Escrito por: Lina Tejeiro
A veces entiendes todo, solo cuando empiezas a sentir. Lo que antes eran historias, miedos y consejos, hoy son dos corazones latiendo dentro de mí.
Y en ese latido encontré respuestas que nunca había logrado entender del todo.
Porque ser mamá no es solo una idea bonita, no es solo un sueño lejano o una conversación que dejas para “algún día”. Ser mamá es un llamado que llega cuando menos lo esperas… pero cuando más lo necesitas sentir.
Hoy muchos hablan de este momento como una noticia. Pero para mí, esto es mucho más que eso. Es un proceso, es una decisión, es un acto profundo de amor… y sobre todo, de coraje.
Porque sí, tuve dudas. Tuve preguntas. Pensé en los “qué pasaría si…”. Pero también entendí algo que me transformó: el amor no necesita garantías para existir.
Y este amor… ya existe.
Este Día de la Madre lo vivo desde un lugar completamente nuevo. Más vulnerable, más consciente, más real. Porque ahora entiendo que ser mamá no empieza cuando tienes a tu hijo en brazos, empieza cuando decides abrirle espacio en tu vida, cuando eliges sentir sin miedo, cuando aceptas que amar así de grande también implica soltar el control.

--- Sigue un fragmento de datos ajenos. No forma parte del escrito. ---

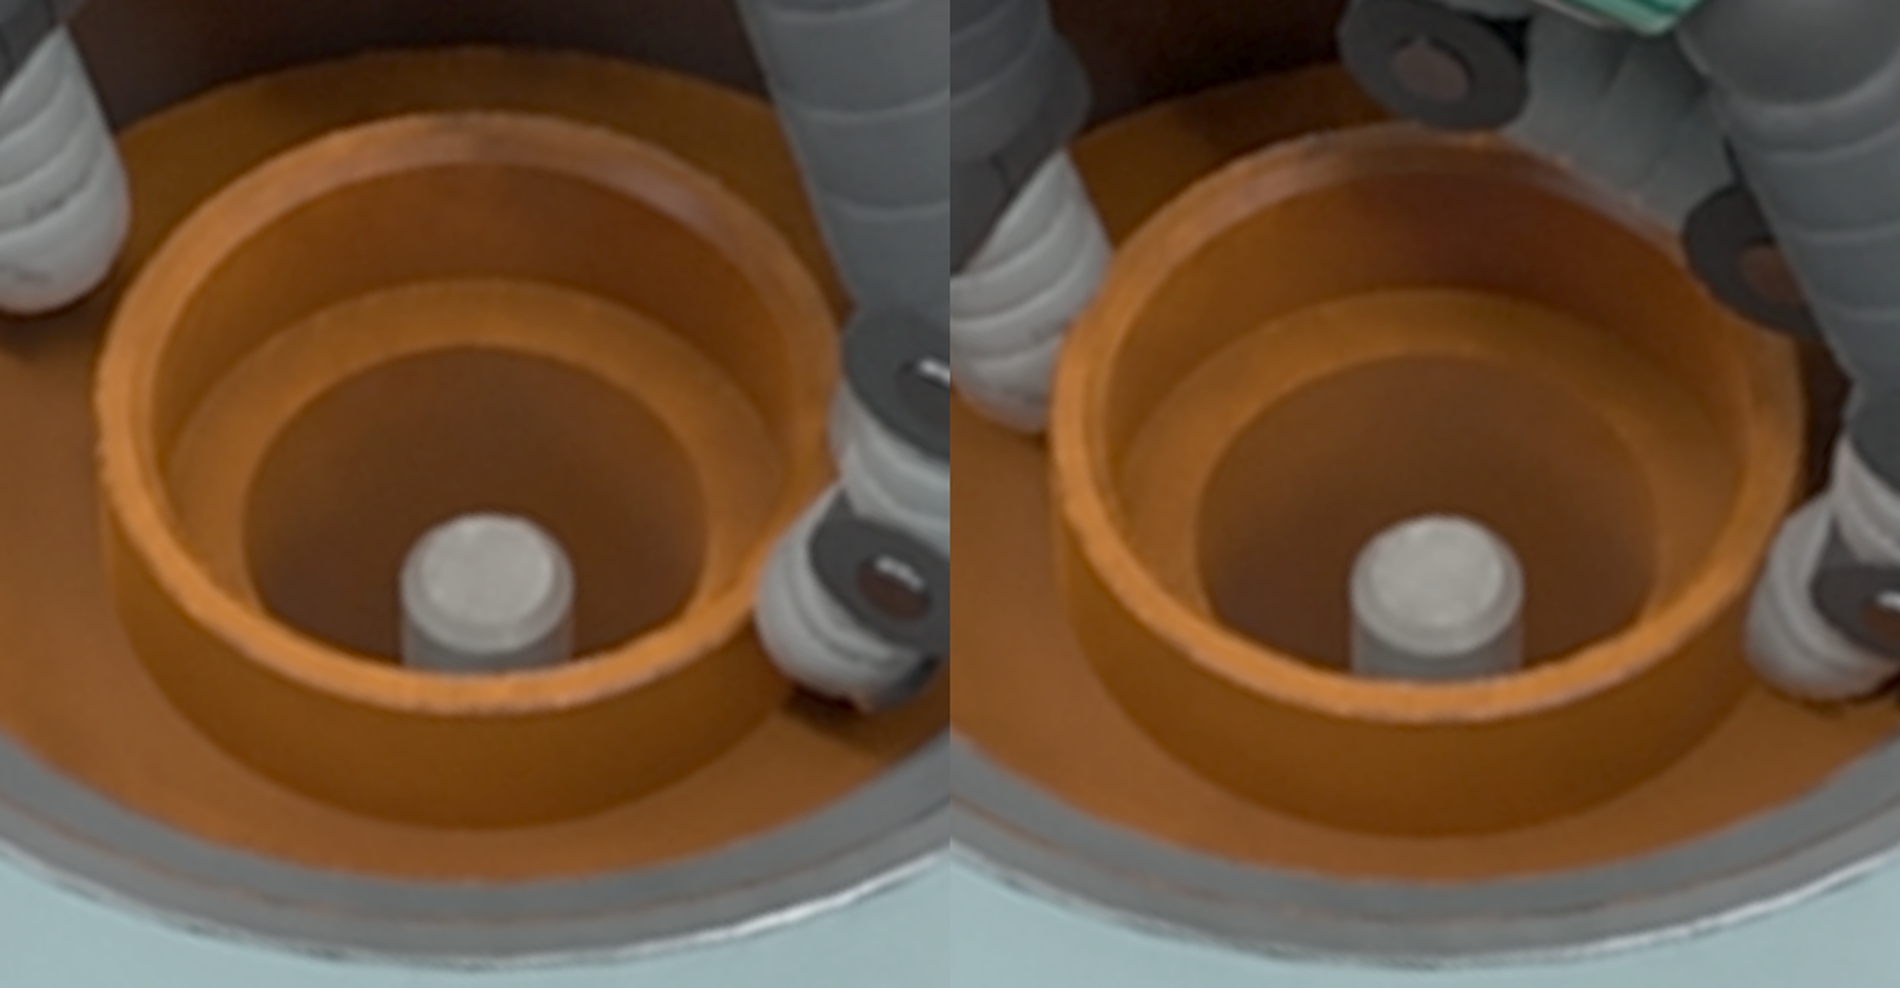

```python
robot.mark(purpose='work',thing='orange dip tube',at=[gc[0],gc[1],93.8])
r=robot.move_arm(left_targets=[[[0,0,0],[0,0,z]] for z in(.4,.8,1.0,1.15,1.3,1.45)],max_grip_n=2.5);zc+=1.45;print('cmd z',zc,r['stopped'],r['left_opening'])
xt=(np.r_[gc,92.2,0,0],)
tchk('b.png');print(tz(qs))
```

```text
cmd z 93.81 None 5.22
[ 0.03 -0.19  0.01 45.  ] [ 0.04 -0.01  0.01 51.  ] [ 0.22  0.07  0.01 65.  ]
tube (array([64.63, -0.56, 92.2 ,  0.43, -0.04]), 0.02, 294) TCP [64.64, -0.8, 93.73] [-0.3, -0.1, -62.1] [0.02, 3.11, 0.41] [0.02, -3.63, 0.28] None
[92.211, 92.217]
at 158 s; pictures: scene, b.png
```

Ser mamá no es perfección. Es valentía.
Es mirar al futuro con incertidumbre, pero aún así dar el paso. Es permitirte cambiar, crecer, transformarte… sin saber exactamente cómo va a ser el camino, pero sabiendo que vale la pena.
Hoy quiero hablarle a todas las mujeres que sienten ese deseo, que lo guardan, que lo dudan o que lo están viviendo en silencio. No hay una forma correcta. No hay un tiempo exacto. Hay decisiones que nacen del corazón, y esas decisiones siempre tienen su propio ritmo.
Si algo he aprendido es que cuando empiezas a sentir de verdad… ya no hay vuelta atrás. Porque el corazón encuentra la forma de guiarte.
Este Día de la Madre no es solo una celebración. Es un recordatorio del poder que tenemos como mujeres para crear, para amar, para elegir.
Porque antes de ser mamá… fui valiente.
Y hoy, con dos corazones latiendo dentro de mí, entiendo que este es el coraje más grande que he sentido en toda mi vida.